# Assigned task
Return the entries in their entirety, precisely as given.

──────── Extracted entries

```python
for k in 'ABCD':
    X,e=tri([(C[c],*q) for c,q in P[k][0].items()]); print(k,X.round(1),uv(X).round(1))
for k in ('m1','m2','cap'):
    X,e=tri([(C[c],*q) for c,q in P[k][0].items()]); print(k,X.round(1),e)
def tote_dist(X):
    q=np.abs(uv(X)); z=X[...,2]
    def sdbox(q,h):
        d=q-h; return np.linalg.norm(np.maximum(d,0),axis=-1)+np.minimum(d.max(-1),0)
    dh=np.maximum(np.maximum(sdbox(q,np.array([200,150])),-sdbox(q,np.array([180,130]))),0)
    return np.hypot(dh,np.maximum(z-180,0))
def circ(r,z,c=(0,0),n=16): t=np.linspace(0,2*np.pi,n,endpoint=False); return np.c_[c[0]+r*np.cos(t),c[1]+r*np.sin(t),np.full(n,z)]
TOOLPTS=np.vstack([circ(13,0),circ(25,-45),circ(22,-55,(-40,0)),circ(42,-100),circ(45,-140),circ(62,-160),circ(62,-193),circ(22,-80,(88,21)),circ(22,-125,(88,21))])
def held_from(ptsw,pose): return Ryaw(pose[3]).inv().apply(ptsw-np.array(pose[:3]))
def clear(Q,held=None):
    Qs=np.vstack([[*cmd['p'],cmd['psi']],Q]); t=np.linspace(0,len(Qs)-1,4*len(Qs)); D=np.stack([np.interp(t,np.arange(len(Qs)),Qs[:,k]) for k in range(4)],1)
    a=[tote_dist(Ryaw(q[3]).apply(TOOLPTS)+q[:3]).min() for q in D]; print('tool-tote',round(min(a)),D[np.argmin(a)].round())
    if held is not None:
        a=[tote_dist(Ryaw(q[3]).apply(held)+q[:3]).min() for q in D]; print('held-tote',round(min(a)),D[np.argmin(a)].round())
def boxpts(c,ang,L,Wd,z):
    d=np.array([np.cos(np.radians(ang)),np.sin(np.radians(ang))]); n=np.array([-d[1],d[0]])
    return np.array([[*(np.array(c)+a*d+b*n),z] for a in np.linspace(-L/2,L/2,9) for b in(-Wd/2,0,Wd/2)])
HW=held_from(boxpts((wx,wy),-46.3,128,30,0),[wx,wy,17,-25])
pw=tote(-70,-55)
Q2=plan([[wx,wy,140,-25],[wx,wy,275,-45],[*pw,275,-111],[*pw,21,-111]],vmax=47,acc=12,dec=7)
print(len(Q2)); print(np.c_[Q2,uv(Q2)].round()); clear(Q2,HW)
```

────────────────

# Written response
```python
for k in 'ABCD':
    X,e=tri([(C[c],*q) for c,q in P[k][0].items()]); print(k,X.round(1),uv(X).round(1))
for k in ('m1','m2','cap'):
    X,e=tri([(C[c],*q) for c,q in P[k][0].items()]); print(k,X.round(1),e)
def tote_dist(X):
    q=np.abs(uv(X)); z=X[...,2]
    def sdbox(q,h):
        d=q-h; return np.linalg.norm(np.maximum(d,0),axis=-1)+np.minimum(d.max(-1),0)
    dh=np.maximum(np.maximum(sdbox(q,np.array([200,150])),-sdbox(q,np.array([180,130]))),0)
    return np.hypot(dh,np.maximum(z-180,0))
def circ(r,z,c=(0,0),n=16): t=np.linspace(0,2*np.pi,n,endpoint=False); return np.c_[c[0]+r*np.cos(t),c[1]+r*np.sin(t),np.full(n,z)]
TOOLPTS=np.vstack([circ(13,0),circ(25,-45),circ(22,-55,(-40,0)),circ(42,-100),circ(45,-140),circ(62,-160),circ(62,-193),circ(22,-80,(88,21)),circ(22,-125,(88,21))])
def held_from(ptsw,pose): return Ryaw(pose[3]).inv().apply(ptsw-np.array(pose[:3]))
def clear(Q,held=None):
    Qs=np.vstack([[*cmd['p'],cmd['psi']],Q]); t=np.linspace(0,len(Qs)-1,4*len(Qs)); D=np.stack([np.interp(t,np.arange(len(Qs)),Qs[:,k]) for k in range(4)],1)
    a=[tote_dist(Ryaw(q[3]).apply(TOOLPTS)+q[:3]).min() for q in D]; print('tool-tote',round(min(a)),D[np.argmin(a)].round())
    if held is not None:
        a=[tote_dist(Ryaw(q[3]).apply(held)+q[:3]).min() for q in D]; print('held-tote',round(min(a)),D[np.argmin(a)].round())
def boxpts(c,ang,L,Wd,z):
    d=np.array([np.cos(np.radians(ang)),np.sin(np.radians(ang))]); n=np.array([-d[1],d[0]])
    return np.array([[*(np.array(c)+a*d+b*n),z] for a in np.linspace(-L/2,L/2,9) for b in(-Wd/2,0,Wd/2)])
HW=held_from(boxpts((wx,wy),-46.3,128,30,0),[wx,wy,17,-25])
pw=tote(-70,-55)
Q2=plan([[wx,wy,140,-25],[wx,wy,275,-45],[*pw,275,-111],[*pw,21,-111]],vmax=47,acc=12,dec=7)
print(len(Q2)); print(np.c_[Q2,uv(Q2)].round()); clear(Q2,HW)
```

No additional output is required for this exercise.